The Collapse of Results and Performance

'Big Carrot Small Carrot’ (Unknown Source)

It’s hard to believe that we are coming up to our 4-year anniversary since starting In Your Corner. What started with two of us, is now seven (soon to be eight – stay tuned), and we have been fortunate to work with some amazing clients who really stand to make a big impact on the world. We have had the opportunity to see, in action, a wide range of individuals, organisations and industries and through this you get to see common challenges, patterns and opportunities that exist.

One of the common observations we see is that there is a lack of distinction on key areas of organisational language and without these distinctions, things become collapsed, confused and ultimately impact the organisation’s performance. Examples of things that are often collapsed include leadership and management, context and content and transformation vs improvement. But one of the most regular collapses we observe is the lack of distinction between results and performance.

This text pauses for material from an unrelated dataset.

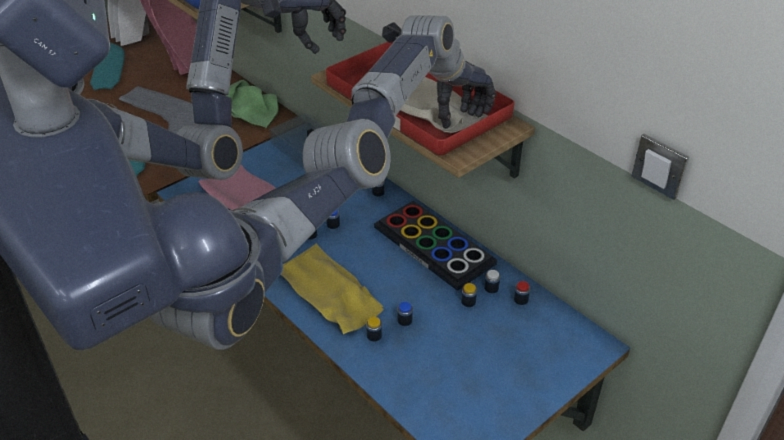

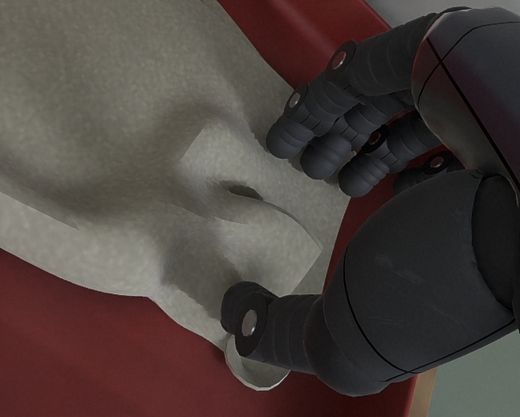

In the world of business, sport, and life in general, we often confuse results with performance and largely use or interchange the words as if they are the same thing.  At IYC, we believe they are not the same and when we fail to distinguish the two, we risk misunderstanding success, focusing on things that are out of our control, and falling short on commitments to others and ourselves.

This confusion can lead to what we call the ‘Collapse of Results and Performance’ and we observe this when the scoreboard says one thing, but underneath that, there is no clarity on what is causing the results.

Results vs Performance: What’s the Difference?

Results are short-term outputs: revenue, profit, wins, deals closed, or targets hit, whereas performance is how well we execute the processes, practices and behaviours that drive those results. The key distinction between the two: Results are what happened. Performance is how it happened.

It’s possible to generate great results from poor performance, usually due to luck, timing, or external factors, just as it’s possible to perform strongly and still get poor results, perhaps due to uncontrollable events or short-term volatility.

This is often easiest to observe on the sports field because the distinction between results vs performance split is brutally clear. Picture a football team that wins a match 1-0 thanks to a fluke goal and a last-minute penalty save. They were outplayed for 90 minutes, barely maintained possession, and failed to create meaningful chances. The scoreboard says “win,” but the performance was insufficient. The reason this distinction is clearer in sports is that over a season, poor performance catches up. One lucky win doesn’t mean the team is championship material and unless performance improves, the results will likely dry up.

This same scenario is happening in business all the time, its just so much harder to see. Imagine an asset infrastructure company exceeds its annual revenue targets. The results are impressive. But dig below the results and you may find that same company achieved those results due to reducing their long-term investment spending, doesn’t have a plan for their aging infrastructure, they are ignoring their growing capability gap, and projects are well behind schedule. The result may have been great, but there’s no sustainable practices underneath the success and at some point, this is going to have a big impact on results.

Considering it the other way, envision the organisation who has established a clear and aligned aspiration for the future, a detailed strategy and engaged workforce. The organisation has created consistent and effective performance practices that are geared towards the future, there is high integrity to doing what they say they will do, and the teams are constantly learning and adapting. But this organisation has had to go through significant change to align itself to the future and they are in their infancy of the transformation. Their performance is incredibly strong, but it is not yet showing in results.

When we conflate results with performance, the massive watch out is that we reward luck and punish effort. This leads to short-term thinking, poor habits, and a toxic culture where only the scoreboard matters. When this occurs, organisations become reactive to any movements in results and ultimately are left managing the circumstances as they arise rather than proactively planning and improving the performance of the organisation in service of achieving long term aspirations and results.

We are lucky to observe great leaders and what we see them doing is looking beyond the numbers. What is common in these leaders is the questions they are challenging their teams with, like; Are we building strong practices? Are we learning, adapting, and executing with integrity? They put their focus here even when the scoreboard disagrees.

At IYC, we deeply believe that focus on performance practices drives sustainable results. It sounds easy but it’s bloody hard. The place to start is getting distinct between the two and asking yourselves the question – what are the performance practices we need to make the biggest long-term impact on our results?